Doğu ile Türkiye’nin ticari ilişkileri düşündüğümüzden fazla. TİM verilerine göre 2015 yılında, Türkiye’nin dışalımında Çin 25 milyar Dolar ile birinci; Rusya 20 milyar dolar ile üçüncü sırada yer alıyor. Bu iki ülke ile dış ticaret açığımız hem çok büyük, hem de giderek aleyhe gelişiyor. TÜSİAD, bir yandan açığı azaltmanın yollarını ararken, öte yandan Çin sermayesini, enerji, altyapı, turizm, finans ve bilişim teknolojilerinde yatırıma çağırıyor. Rusya ise Türkiye’de nükleer santraller yapıyor.

****

TÜSİAD, Mart 2011’de; “İş Dünyasının Yeni Yasama Dönemine İlişkin Beklentileri 2011-2015” adlı bir rapor yayımlamıştı.

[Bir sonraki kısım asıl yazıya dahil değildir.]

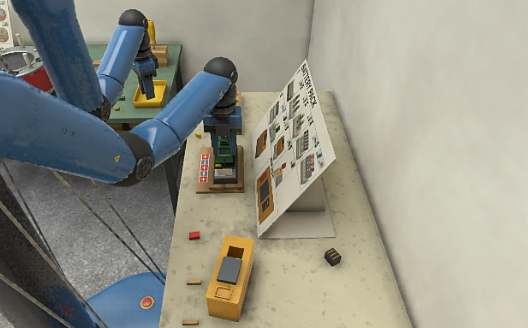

Bu raporda, çok sayıda özlü söze yer verilmişti. Birkaç alıntı yapalım:

- “21. Yüzyıla yakışır yeni anayasa katılımcı ve uzlaşmacı bir süreçle hazırlanmalıdır. (….) Yeni anayasa tarihi bağlamda demokratikleşme sürecinin sürekli karşı karşıya kaldığı Türkiye’nin ‘3 bölenini’ (din ve vicdan özgürlüğü, kimlikler meselesi, kuvvetler ayrılığı) ‘3 birleştiren’ haline getirmeye hizmet etmelidir.

- “ Anayasa’da kuvvetler ayrılığı ilkesinin geçerli olduğu, kontrol ve denge mekanizmalarının işlediği, çoğulcu bir parlamenter demokrasi tüm kurum ve kuralları ile hayata geçmelidir. (….)

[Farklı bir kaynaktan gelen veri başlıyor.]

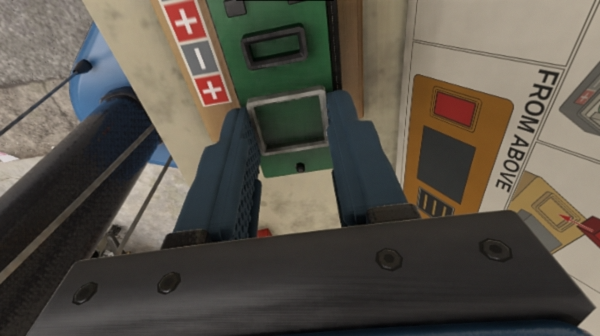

- “ Cumhurbaşkanının görevlerinin ilgili olanları yasama ve yürütme organına devredilmelidir.”

- “ Devletin tüm eylem ve işlemlerinin yargısal denetime tabi olduğu, (….) bir anayasal çerçeve oluşturmalıdır. Ayrıca mutlaka yargı bağımsızlığı güçlendirilmeli; HSYK, yürütmenin etkisine açık olmamalı, hakim güvencesi sağlanmalıdır.”

Çıkarılan yasalara; OHAL Kararnamelerine; Mecliste görüşülen Anayasa değişikliğine bir bakın. TÜSİAD ne demişse tam tersi yapılıyor. Ne uzlaşma umursanıyor, ne kuvvetler ayrılığı, ne çoğulcu parlamenter demokrasi ve ne de yargıç güvencesi.

TÜSİAD’dan nedense hiç ses çıkmıyor. Demek ki memnun yerinden!